French mathematician Joseph Bertrand offered this observation in his Calcul des probabilités (1889). Inscribe an equilateral triangle in a circle, and then choose a chord of the circle at random. What is the probability that this chord is longer than a side of the triangle? There seem to be three different answers:
1. Choose two random points on the circle and join them, then rotate the triangle until one of its vertices coincides with one of these points. Now the chord is longer than a side of the triangle when its farther end falls on the arc between the other two vertices of the triangle. That arc is one third of the total circumference of the circle, so by this argument the probability is 1/3.
2. Choose a radius of the circle, choose a point on that radius, and draw a chord through that point that’s perpendicular to the radius. Now imagine rotating the triangle so that one of its sides also intersects the radius perpendicularly. Our chord will be longer than a side of the triangle if the point we chose is closer to the circle’s center than the point where the triangle’s side intersects the radius. The triangle’s side bisects the radius, so by this argument the probability is 1/2.

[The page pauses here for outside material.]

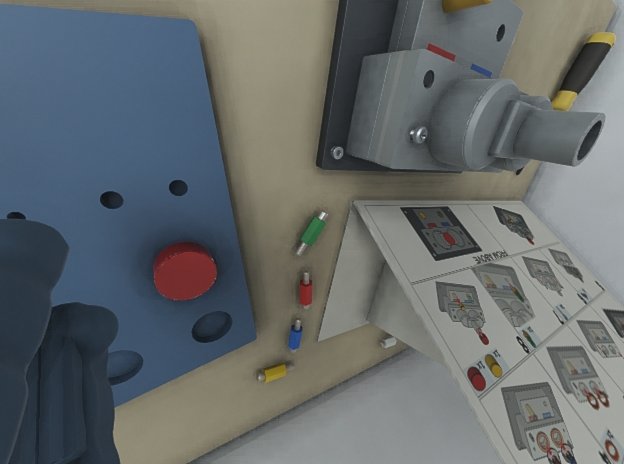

3. Choose a point anywhere in the circle and draw the chord for which this is the midpoint. This chord will be longer than a side of the triangle if the point we chose falls within a concentric circle whose radius is half the radius of the larger circle. That smaller circle has one-fourth the area of the larger circle, so by this argument the probability is 1/4.
Further methods yield still further solutions. After more than a century, the implications of Bertrand’s conundrum are still being discussed.